第346話 *ディラン領領軍一個大隊隊長視点


 どうしてこうなった?


 親父の晩酌時の口癖が俺の胸にも浮かぶ。


 これが血統と呼ばれるものなら、うちの血は早いところ絶えた方がいい。


 死ぬって意味じゃなくて爵位を剥奪されるって意味で。


 安全かつ穏便に平民に戻る方法とかねえかなぁ……。


 練兵に明け暮れる担当部隊の様子を偉そうに眺めながら遠い目をしている。


 千人。


 バカなんじゃねえの?


 ともすれば十人でもオタオタしているような指揮官に、アホな戦場が百を越える兵士を任すのも仕方ないと思っていた。


 それがバカの極地戦争だからだ。


 しかしまともな貴族が俺のようなナンチャッテ貴族に一個大隊を預けるわけがない。


 そう思っていた。


 だから結論。


 バカなんじゃねえの(ディラン)?


 なんだ? 代々兵士の家系ってところを買われたのか? それとも死神とやらと踊ったことを勘違いされたのか? え? どうなんだ? 誰か俺に説明してみろよ? おお?


 うちは先祖代々、一兵卒…………


 それが何より安全で安定して稼げるのだから、下手に冒険者で夢を見るより堅実な選択だろう。


 賢いご先祖様には頭が上がらねえや。


 親父が手柄なんぞ上げたばっかりに貴族なんてのに叙されちまったが、本来なら唯々諾々と兵士を続けていた家系だ。


 だがそれも昔の話。


 貴族籍なんてもんが俺の肩書きに付くことになったお陰で、兵士を続けていくのにも色々と面倒な選択肢が生まれることを今は理解している。

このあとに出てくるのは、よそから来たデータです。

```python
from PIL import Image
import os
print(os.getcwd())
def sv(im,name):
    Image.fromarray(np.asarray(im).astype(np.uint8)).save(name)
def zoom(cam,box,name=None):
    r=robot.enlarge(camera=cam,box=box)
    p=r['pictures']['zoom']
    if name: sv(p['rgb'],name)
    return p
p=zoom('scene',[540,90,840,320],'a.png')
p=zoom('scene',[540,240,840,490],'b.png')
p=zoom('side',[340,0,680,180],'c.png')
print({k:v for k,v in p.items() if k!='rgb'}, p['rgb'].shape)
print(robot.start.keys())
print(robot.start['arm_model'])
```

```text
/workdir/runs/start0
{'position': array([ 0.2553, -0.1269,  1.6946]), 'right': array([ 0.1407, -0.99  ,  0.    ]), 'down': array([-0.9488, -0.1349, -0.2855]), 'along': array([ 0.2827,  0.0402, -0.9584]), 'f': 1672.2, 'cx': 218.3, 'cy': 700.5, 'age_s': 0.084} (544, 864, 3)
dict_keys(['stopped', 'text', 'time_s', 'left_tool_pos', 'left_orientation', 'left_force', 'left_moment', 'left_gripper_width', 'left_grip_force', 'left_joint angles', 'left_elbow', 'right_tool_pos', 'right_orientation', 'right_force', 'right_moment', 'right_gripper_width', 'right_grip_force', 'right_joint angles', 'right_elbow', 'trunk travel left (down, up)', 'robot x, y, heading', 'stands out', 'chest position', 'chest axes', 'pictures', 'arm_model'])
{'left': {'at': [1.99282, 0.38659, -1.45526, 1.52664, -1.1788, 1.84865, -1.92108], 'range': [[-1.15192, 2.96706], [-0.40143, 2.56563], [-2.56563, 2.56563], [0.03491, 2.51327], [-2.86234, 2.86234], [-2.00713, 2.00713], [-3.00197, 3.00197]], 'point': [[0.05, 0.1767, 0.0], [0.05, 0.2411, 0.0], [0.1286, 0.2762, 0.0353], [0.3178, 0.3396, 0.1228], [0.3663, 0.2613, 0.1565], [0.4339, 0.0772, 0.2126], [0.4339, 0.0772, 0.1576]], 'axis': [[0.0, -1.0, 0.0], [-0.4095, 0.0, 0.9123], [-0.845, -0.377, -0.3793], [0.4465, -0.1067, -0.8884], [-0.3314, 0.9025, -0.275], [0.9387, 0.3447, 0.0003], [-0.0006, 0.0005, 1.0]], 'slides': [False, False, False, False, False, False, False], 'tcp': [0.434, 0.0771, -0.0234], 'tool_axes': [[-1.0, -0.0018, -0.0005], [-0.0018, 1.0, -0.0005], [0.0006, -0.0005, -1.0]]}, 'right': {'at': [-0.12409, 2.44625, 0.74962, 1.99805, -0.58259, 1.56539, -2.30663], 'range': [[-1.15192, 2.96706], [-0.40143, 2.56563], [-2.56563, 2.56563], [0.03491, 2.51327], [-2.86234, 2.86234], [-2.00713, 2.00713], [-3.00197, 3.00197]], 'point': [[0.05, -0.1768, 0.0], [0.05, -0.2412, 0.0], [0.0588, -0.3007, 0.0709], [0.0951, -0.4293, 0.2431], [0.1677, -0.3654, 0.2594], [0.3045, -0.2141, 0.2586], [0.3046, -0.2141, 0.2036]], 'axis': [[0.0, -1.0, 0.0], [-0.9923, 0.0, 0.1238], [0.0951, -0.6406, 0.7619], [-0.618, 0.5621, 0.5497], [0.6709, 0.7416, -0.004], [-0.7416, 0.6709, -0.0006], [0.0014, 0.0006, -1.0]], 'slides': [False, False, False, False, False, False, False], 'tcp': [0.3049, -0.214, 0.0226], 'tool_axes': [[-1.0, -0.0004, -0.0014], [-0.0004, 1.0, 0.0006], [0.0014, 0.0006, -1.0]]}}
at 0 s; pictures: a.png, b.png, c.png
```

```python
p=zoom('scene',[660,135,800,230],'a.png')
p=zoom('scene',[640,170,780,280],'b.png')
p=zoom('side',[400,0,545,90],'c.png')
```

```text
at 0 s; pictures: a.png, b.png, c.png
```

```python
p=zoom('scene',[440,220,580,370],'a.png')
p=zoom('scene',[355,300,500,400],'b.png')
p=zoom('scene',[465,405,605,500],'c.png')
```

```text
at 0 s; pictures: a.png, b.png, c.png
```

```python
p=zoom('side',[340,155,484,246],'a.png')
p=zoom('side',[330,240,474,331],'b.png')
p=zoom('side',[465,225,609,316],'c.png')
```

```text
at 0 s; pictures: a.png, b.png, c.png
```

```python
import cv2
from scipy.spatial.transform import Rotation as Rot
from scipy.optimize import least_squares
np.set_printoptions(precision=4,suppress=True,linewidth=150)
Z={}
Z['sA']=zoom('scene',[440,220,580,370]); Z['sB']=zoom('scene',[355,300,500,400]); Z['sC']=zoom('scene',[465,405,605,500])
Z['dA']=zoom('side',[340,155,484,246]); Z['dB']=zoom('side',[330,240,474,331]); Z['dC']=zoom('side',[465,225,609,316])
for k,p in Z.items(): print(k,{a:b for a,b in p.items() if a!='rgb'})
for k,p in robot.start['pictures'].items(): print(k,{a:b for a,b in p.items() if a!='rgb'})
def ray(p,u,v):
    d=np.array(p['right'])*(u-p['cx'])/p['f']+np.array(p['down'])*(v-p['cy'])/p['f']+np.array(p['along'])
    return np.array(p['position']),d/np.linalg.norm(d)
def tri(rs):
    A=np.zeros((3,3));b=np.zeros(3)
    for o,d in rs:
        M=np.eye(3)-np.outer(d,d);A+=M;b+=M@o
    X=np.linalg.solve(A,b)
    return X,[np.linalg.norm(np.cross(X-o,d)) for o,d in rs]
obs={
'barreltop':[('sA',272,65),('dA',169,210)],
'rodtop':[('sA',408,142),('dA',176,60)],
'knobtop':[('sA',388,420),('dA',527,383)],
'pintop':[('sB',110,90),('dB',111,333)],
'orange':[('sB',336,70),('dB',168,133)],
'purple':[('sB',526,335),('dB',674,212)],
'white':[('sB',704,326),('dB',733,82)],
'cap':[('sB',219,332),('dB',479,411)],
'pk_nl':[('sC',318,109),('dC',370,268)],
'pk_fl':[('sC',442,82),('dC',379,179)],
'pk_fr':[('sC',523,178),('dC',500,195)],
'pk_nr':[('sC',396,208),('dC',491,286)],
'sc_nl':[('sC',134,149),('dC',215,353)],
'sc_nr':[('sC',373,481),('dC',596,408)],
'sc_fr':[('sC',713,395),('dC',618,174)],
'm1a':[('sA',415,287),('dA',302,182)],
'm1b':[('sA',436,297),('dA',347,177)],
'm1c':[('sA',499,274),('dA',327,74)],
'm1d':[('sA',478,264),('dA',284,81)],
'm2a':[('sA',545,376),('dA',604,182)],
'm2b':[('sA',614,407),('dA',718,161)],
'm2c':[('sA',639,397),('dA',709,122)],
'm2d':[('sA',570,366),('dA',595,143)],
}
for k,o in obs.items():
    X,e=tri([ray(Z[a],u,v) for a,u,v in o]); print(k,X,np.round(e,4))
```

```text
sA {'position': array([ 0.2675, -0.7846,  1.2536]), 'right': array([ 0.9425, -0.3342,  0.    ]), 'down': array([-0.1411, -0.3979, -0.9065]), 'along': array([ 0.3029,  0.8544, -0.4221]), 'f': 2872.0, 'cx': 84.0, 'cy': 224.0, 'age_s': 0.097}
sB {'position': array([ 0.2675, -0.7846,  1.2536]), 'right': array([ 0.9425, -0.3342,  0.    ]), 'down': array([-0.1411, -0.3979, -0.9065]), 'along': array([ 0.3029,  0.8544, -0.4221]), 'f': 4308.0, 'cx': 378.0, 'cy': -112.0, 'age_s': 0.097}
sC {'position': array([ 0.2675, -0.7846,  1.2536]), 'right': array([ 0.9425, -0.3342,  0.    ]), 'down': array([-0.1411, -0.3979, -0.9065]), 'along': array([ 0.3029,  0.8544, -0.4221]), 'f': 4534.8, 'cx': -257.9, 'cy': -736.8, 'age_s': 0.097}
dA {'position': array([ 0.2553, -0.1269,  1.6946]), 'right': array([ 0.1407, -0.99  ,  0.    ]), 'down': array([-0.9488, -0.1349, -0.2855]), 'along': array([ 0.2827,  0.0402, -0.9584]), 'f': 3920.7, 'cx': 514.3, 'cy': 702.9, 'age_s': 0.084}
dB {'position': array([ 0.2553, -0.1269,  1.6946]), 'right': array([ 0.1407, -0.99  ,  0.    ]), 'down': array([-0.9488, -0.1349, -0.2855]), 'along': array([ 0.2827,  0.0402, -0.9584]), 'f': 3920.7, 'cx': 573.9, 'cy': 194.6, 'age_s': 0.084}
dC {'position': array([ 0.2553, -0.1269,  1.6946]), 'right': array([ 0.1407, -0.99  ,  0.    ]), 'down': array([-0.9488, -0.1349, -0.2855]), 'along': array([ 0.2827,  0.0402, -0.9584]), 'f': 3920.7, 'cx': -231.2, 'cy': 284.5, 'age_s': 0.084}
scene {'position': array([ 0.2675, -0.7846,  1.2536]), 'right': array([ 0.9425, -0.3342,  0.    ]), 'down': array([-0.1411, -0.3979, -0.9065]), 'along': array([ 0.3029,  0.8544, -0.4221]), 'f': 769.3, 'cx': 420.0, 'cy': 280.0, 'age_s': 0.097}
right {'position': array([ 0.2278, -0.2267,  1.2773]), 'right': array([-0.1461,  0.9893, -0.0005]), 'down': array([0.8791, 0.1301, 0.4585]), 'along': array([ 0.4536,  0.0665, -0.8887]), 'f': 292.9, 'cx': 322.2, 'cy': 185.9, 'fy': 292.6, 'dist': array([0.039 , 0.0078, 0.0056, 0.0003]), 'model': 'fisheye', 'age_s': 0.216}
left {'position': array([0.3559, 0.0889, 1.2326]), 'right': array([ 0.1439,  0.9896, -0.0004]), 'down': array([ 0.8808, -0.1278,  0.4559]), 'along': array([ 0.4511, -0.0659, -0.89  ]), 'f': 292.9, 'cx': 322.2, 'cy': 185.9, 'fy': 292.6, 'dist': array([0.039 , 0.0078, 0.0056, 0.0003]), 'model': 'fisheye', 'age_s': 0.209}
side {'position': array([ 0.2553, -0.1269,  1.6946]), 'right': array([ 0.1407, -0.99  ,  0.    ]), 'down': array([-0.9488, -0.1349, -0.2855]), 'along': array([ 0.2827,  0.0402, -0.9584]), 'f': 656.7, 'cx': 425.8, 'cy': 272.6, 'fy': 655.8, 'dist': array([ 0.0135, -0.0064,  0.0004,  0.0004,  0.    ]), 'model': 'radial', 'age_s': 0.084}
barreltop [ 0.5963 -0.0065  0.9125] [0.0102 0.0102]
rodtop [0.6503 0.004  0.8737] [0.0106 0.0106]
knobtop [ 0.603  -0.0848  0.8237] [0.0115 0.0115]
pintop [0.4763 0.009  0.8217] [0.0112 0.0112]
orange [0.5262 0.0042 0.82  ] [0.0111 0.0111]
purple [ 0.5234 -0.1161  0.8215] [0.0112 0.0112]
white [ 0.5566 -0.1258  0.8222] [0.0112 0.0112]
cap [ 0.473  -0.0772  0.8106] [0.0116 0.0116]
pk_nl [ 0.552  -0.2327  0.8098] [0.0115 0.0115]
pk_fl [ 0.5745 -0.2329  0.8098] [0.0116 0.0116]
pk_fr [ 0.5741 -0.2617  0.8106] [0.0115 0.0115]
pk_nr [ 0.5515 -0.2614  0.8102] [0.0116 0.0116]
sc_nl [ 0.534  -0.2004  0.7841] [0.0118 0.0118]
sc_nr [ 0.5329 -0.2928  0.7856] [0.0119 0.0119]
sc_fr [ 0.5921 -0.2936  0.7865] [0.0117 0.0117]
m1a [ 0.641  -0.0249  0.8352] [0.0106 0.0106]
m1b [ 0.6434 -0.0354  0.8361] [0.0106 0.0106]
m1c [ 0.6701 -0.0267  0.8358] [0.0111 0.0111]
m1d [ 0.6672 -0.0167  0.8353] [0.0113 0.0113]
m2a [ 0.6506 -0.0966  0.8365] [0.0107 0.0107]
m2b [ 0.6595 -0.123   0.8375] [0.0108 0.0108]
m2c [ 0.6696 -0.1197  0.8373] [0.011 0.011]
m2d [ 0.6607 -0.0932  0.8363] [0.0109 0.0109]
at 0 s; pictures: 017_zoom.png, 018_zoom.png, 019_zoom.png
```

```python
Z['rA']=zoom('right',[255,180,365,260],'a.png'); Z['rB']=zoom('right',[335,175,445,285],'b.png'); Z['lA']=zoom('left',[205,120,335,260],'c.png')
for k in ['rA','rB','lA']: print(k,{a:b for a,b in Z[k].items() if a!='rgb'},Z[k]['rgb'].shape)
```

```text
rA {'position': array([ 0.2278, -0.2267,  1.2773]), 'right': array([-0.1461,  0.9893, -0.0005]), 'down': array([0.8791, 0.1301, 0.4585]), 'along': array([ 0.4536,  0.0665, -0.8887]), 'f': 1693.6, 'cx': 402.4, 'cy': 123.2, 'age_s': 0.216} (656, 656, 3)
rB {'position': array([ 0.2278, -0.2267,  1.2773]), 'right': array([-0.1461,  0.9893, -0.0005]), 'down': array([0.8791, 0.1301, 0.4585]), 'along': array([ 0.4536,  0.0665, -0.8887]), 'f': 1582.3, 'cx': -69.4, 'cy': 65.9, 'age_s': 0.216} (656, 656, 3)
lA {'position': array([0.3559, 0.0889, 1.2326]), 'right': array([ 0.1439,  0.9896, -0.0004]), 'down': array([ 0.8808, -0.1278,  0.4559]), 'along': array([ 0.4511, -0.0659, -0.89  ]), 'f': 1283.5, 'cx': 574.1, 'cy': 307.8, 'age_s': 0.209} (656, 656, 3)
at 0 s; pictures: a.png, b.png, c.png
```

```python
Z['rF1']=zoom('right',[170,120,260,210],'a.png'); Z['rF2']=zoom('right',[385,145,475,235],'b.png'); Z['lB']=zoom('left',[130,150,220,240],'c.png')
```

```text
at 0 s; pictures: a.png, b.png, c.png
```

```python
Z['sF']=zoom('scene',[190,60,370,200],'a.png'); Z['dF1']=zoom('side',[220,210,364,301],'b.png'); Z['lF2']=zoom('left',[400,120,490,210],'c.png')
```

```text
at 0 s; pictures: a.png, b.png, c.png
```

 国が保有する戦力を大別すると三つぐらいに分かれる。


 国軍、領軍、騎士団、この三つだ。


 国軍というのは、そのまま国が運営する軍隊で、国のあちこちに派遣されることが多い。


 母数も最大で給料も安定。


 しかし職に就くにあたりある登用試験が難しく、また採点基準も厳しい。


 一度合格さえ貰えれば、その家系での登用がしやすくなるので……わざわざ断わって別の職に就くにはリスクが高くなる。


 だからってわけじゃないが兵士の子が兵士になるのは一般的普通だ。


 ある程度まで功績を積み上げれば爵位に叙されることもある。


 尚の事、職を離れ難い作りになっている。


 うちの親父の代でそれが叶ったとなった時は、親父もまだ純粋に喜んでたんだがな……。


 国軍の要職は爵位持ちしか務められない規則があった。


 そのため要職に持ち上がるための陞爵が行われる。


 貴族籍にある兵士は、要職を狙って国軍に務めるのが大抵だ。


 俺もここに属していた。


 しかし今、籍を置いているのは領軍になる。


 領軍というのは、その領の領主から給料を貰う立場の兵士だ。


 命令系統が国から領主に切り替わるだけで、あとは大体似たようなもんだが……こちらは幾分緩やかな窓口を設置して兵を集めている。


 規律や給料は、その領によってまちまちだ。


 しかし最大の違いは、その領から何処かに派遣されることがないってことだろうか?


 要職は爵位持ちじゃなくても成れる。


 …………お陰様で大隊長だ、どうかしてんな世の中は。


 成れることには成れるんだが……箔付けなんてもんもあるせいか、隊長関連は有名どころが名を連ねるのが慣例だ。


 大手柄を上げた地元の兵士、名を売った引退冒険者、それこそ流れてきた貴族籍。


 ……ああ、俺も貴族か。


 だったらしょうがねえ、ってか。


 残すところの騎士団ってやつは、俺には関係ないところだが……。


 実家には関係しそうなので覚えている。


 騎士団。


 それは騎士爵位以上の貴族が持つことを有される戦力。


 領軍と似たところもあるが、こちらは精鋭を纏めるのが常だ。


 爵位持ちの騎士は、団を起こした隊長だけでもいいのだが……金を持ってるところは面子を大体貴族で揃えてある。


 つまりは全員が魔法使いという一大戦力だ。


 だからめちゃくちゃ金が掛かる。


 なんせ騎士団の給料は起こした当人が払うらしいので、爵位持ちを面子にいれるなんて木っ端貴族にゃ暴挙の沙汰だ。


 結局は高位の貴族だけが持てる戦力だろう。


 例外があるとすれば『七剣』。


 国が保有する最大戦力である『個人』なのだが……この七剣が騎士団を起こす場合の給料は国が払ってくれることになっている。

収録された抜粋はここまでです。